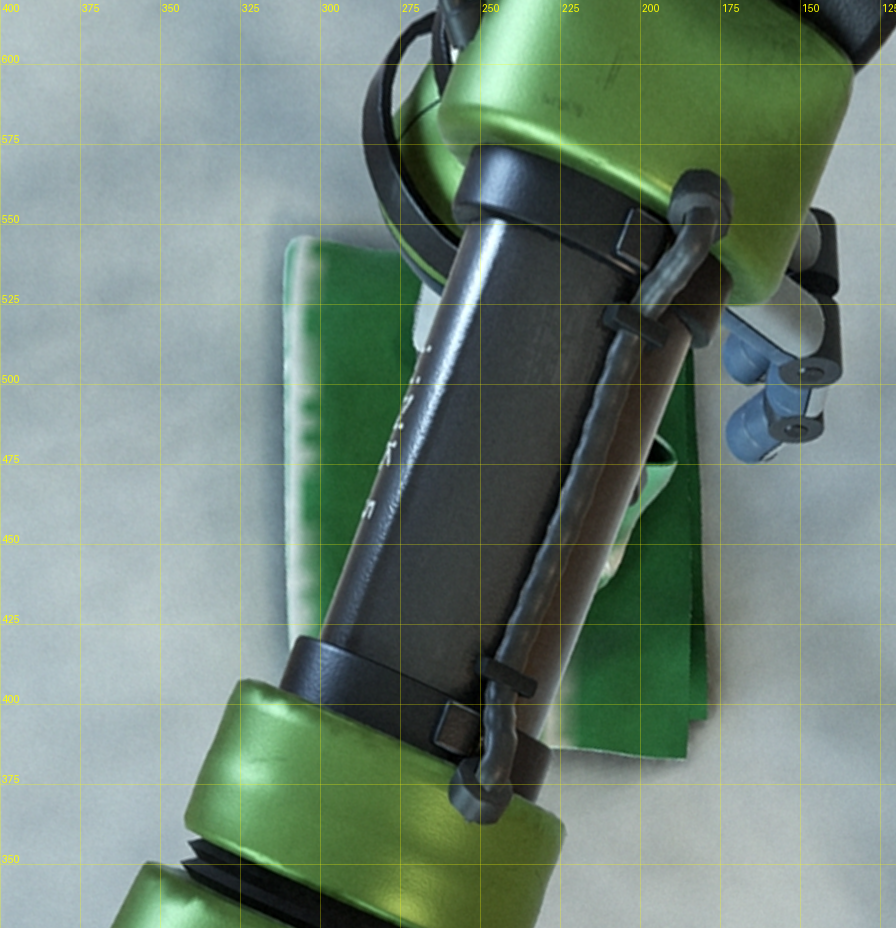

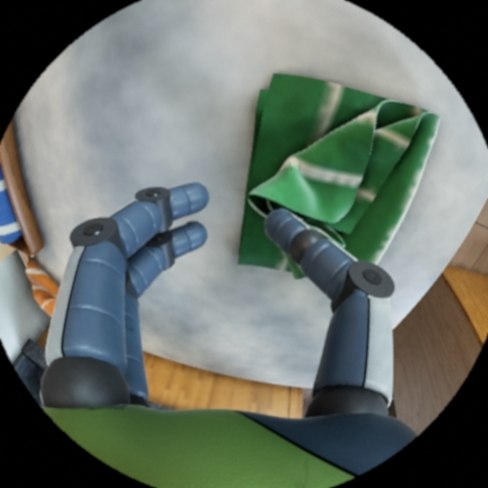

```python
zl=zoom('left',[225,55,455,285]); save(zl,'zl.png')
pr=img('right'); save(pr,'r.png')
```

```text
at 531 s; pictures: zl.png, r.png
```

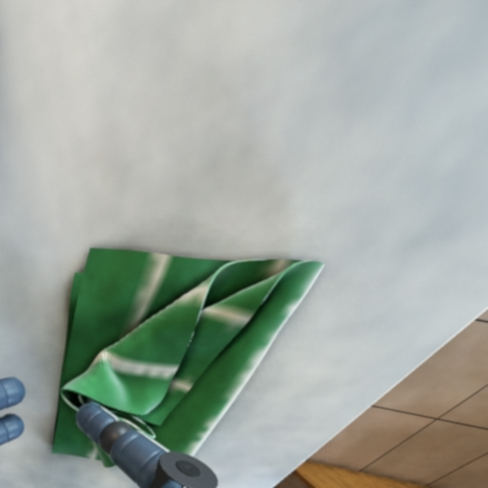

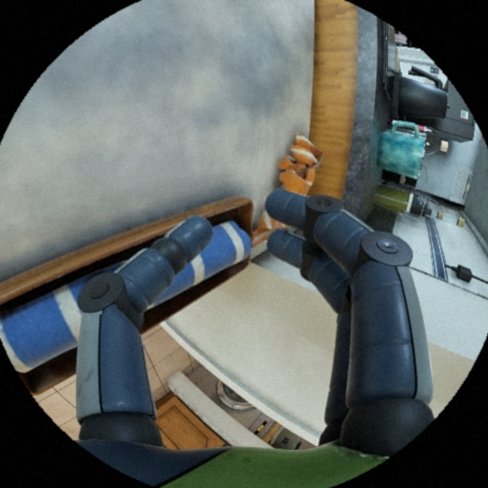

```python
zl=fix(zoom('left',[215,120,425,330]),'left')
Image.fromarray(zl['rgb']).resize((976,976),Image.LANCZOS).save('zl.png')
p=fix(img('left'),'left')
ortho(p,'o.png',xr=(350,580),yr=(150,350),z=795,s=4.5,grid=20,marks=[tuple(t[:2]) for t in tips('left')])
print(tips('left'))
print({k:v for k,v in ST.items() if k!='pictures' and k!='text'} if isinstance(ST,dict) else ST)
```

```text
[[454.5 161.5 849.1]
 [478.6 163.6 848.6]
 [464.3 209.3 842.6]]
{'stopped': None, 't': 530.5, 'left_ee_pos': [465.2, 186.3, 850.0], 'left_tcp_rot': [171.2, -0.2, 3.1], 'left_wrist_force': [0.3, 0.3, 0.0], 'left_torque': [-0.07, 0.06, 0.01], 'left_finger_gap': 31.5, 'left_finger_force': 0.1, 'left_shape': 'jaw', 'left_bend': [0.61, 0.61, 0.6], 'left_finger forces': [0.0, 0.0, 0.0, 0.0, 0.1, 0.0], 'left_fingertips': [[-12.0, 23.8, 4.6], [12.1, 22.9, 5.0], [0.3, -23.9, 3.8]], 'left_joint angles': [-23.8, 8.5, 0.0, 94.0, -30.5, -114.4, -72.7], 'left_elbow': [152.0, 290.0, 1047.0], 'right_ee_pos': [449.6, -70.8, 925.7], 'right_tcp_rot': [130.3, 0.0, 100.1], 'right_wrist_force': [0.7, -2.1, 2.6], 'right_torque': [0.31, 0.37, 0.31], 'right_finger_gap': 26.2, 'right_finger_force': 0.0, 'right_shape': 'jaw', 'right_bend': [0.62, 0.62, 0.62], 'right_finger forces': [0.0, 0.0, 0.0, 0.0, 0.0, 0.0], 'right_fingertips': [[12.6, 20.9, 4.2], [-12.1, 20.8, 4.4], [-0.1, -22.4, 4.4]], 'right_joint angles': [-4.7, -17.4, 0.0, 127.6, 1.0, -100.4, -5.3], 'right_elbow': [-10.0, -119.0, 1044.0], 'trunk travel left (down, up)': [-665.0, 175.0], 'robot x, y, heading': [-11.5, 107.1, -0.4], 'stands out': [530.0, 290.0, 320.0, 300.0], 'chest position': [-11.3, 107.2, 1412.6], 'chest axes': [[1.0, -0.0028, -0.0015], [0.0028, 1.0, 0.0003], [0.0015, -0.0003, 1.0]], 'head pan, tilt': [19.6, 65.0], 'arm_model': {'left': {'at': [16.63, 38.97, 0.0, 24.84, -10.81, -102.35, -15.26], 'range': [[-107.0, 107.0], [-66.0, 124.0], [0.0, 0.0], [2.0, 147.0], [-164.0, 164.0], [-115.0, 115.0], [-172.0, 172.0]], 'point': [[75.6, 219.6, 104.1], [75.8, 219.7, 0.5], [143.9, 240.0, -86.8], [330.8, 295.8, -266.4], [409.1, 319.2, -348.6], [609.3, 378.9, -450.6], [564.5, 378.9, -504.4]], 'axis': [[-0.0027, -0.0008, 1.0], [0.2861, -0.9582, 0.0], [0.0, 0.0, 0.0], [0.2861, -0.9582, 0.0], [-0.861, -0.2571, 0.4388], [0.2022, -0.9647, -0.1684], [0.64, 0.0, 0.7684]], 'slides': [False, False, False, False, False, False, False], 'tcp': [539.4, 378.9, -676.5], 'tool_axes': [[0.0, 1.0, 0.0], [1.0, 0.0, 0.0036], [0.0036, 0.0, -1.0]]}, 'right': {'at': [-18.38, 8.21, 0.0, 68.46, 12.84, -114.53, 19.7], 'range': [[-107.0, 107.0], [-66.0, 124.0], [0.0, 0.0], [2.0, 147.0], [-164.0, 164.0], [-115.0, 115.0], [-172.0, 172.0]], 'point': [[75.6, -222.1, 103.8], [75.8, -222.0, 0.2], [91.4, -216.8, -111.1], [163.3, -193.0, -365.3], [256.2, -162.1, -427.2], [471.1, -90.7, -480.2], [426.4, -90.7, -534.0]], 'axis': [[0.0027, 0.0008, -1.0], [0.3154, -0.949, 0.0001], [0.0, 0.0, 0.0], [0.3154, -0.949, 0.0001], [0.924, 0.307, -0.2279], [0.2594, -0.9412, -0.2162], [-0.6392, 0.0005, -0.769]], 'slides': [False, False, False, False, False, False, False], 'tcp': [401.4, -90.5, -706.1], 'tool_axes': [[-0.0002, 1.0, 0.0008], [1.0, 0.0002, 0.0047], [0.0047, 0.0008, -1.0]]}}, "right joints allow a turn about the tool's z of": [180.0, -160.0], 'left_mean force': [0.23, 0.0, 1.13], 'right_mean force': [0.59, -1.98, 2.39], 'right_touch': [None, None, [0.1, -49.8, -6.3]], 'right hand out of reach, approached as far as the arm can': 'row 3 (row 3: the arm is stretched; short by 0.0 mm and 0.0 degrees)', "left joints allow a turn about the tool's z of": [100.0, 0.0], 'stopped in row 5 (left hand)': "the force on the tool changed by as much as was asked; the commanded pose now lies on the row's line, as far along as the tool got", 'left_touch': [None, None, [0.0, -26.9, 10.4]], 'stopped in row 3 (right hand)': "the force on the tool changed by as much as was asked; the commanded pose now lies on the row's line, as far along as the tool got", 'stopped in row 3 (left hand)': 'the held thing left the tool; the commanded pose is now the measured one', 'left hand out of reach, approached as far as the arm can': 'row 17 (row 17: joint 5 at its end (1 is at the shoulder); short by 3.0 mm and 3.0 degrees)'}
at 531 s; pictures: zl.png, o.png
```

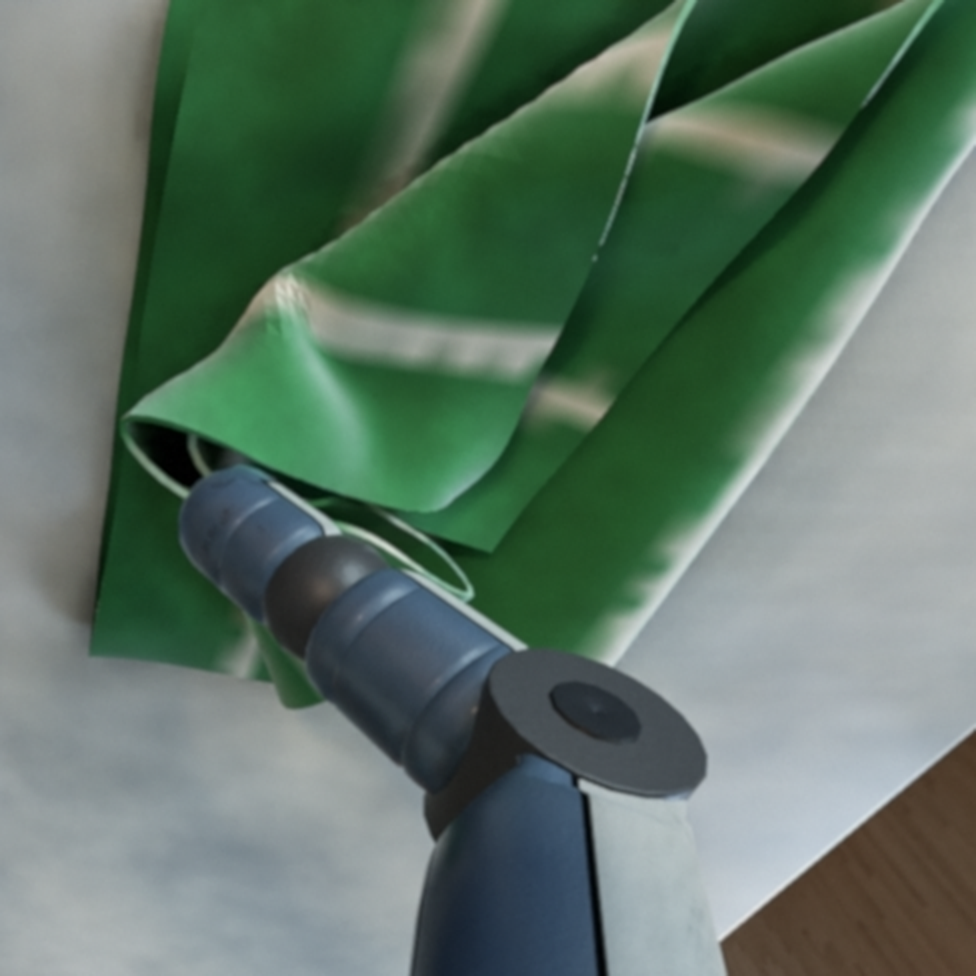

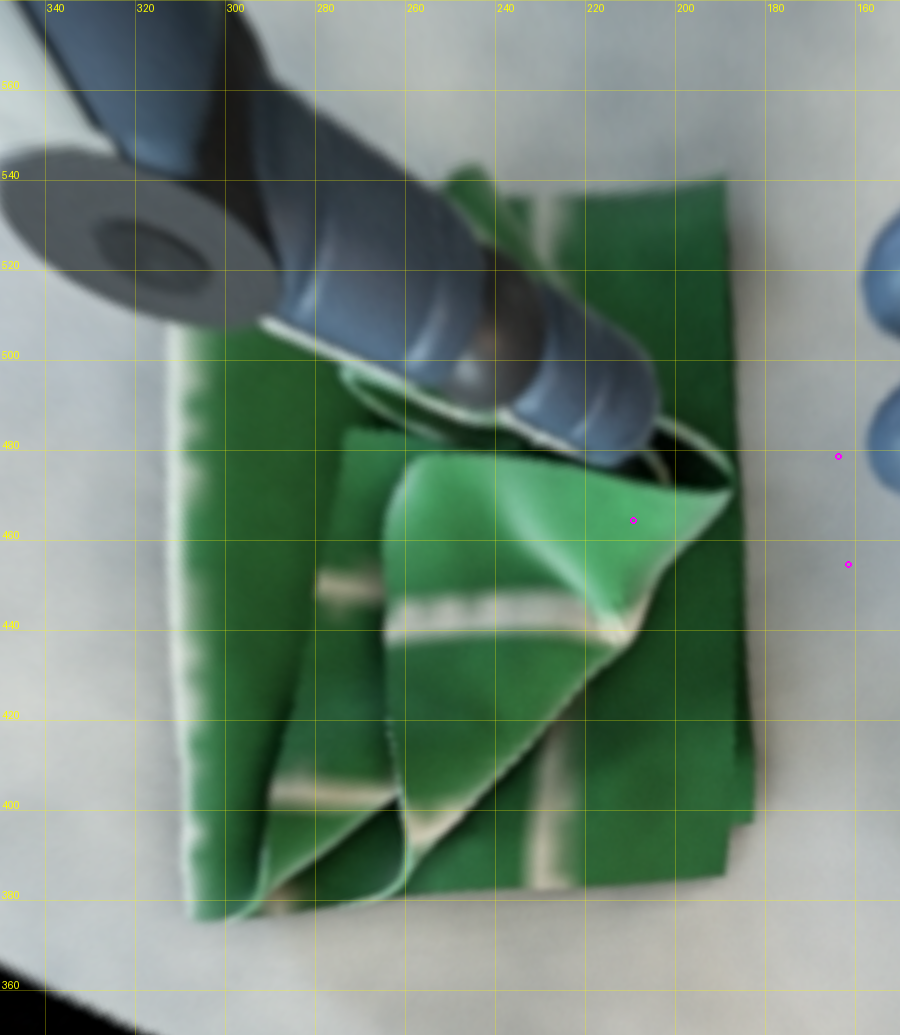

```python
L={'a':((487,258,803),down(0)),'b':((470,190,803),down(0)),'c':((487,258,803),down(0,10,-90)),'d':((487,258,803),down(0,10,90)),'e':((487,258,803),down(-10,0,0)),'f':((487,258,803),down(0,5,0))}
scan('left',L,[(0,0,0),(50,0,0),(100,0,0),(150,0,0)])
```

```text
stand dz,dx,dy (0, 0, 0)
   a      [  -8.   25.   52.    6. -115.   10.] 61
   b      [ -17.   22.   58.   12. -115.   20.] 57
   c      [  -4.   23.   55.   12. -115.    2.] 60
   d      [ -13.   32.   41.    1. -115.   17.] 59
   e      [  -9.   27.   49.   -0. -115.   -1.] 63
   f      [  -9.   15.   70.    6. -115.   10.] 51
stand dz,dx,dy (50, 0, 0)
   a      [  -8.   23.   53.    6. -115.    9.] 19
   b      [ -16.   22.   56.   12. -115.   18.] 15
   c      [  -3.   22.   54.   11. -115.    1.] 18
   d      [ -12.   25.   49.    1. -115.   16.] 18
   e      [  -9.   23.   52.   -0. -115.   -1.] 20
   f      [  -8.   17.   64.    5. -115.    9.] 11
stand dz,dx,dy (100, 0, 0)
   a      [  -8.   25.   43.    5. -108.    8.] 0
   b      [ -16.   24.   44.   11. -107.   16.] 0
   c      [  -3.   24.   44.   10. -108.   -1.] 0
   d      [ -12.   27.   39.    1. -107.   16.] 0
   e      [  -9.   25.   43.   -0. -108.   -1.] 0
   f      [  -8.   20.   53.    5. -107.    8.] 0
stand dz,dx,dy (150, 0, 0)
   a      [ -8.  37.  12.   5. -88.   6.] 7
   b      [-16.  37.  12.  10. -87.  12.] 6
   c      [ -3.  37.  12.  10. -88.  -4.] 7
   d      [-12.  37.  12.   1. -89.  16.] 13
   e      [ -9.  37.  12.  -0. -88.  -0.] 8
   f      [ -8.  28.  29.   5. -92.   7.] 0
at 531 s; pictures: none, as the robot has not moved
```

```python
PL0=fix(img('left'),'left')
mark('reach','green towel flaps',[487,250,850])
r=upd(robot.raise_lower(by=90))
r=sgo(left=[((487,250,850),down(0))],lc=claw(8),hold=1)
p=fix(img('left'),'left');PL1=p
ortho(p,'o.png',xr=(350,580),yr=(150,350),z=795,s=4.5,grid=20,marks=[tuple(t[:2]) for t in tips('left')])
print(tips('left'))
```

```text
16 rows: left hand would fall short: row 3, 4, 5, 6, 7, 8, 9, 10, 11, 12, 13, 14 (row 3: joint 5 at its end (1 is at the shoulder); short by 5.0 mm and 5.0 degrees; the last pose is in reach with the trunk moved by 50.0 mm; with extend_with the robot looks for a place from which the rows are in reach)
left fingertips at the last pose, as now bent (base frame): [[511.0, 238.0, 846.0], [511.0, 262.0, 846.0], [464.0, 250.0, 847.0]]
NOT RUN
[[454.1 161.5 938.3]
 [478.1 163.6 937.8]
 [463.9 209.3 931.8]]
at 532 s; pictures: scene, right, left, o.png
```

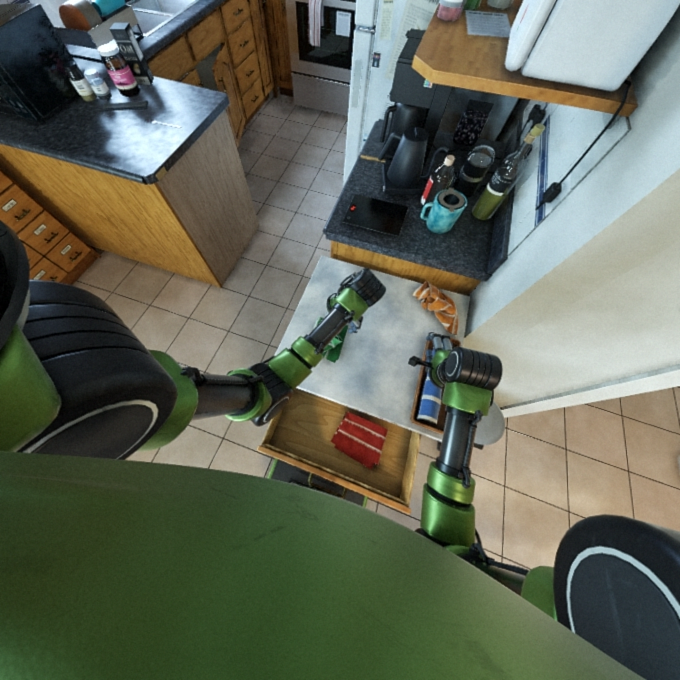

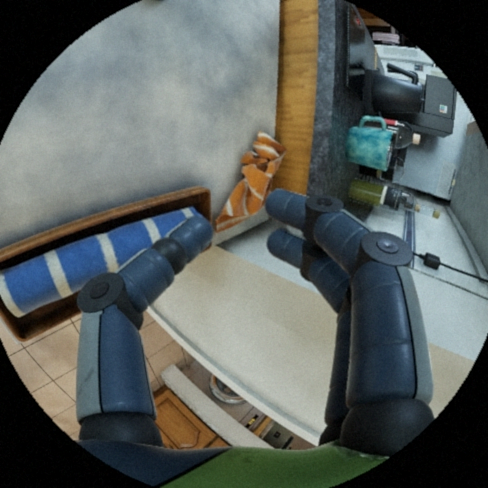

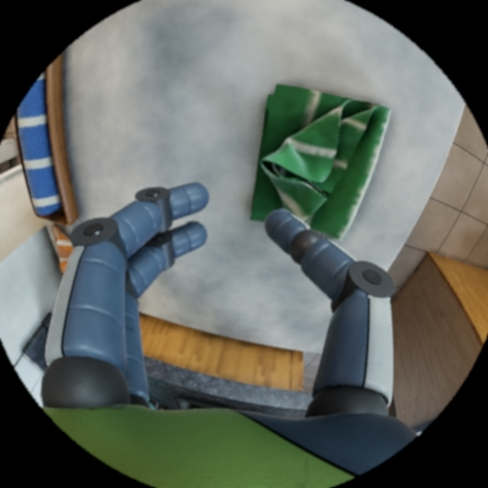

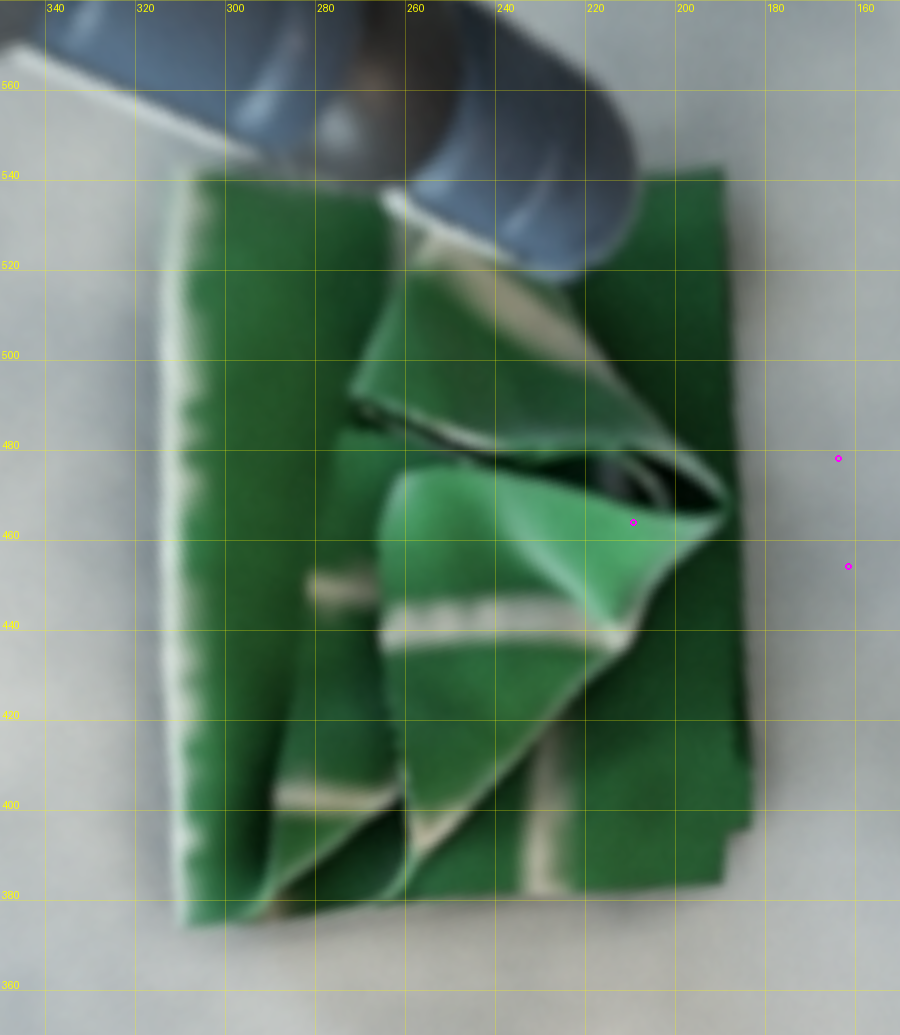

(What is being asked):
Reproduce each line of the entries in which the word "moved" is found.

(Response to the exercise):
at 531 s; pictures: none, as the robot has not moved
16 rows: left hand would fall short: row 3, 4, 5, 6, 7, 8, 9, 10, 11, 12, 13, 14 (row 3: joint 5 at its end (1 is at the shoulder); short by 5.0 mm and 5.0 degrees; the last pose is in reach with the trunk moved by 50.0 mm; with extend_with the robot looks for a place from which the rows are in reach)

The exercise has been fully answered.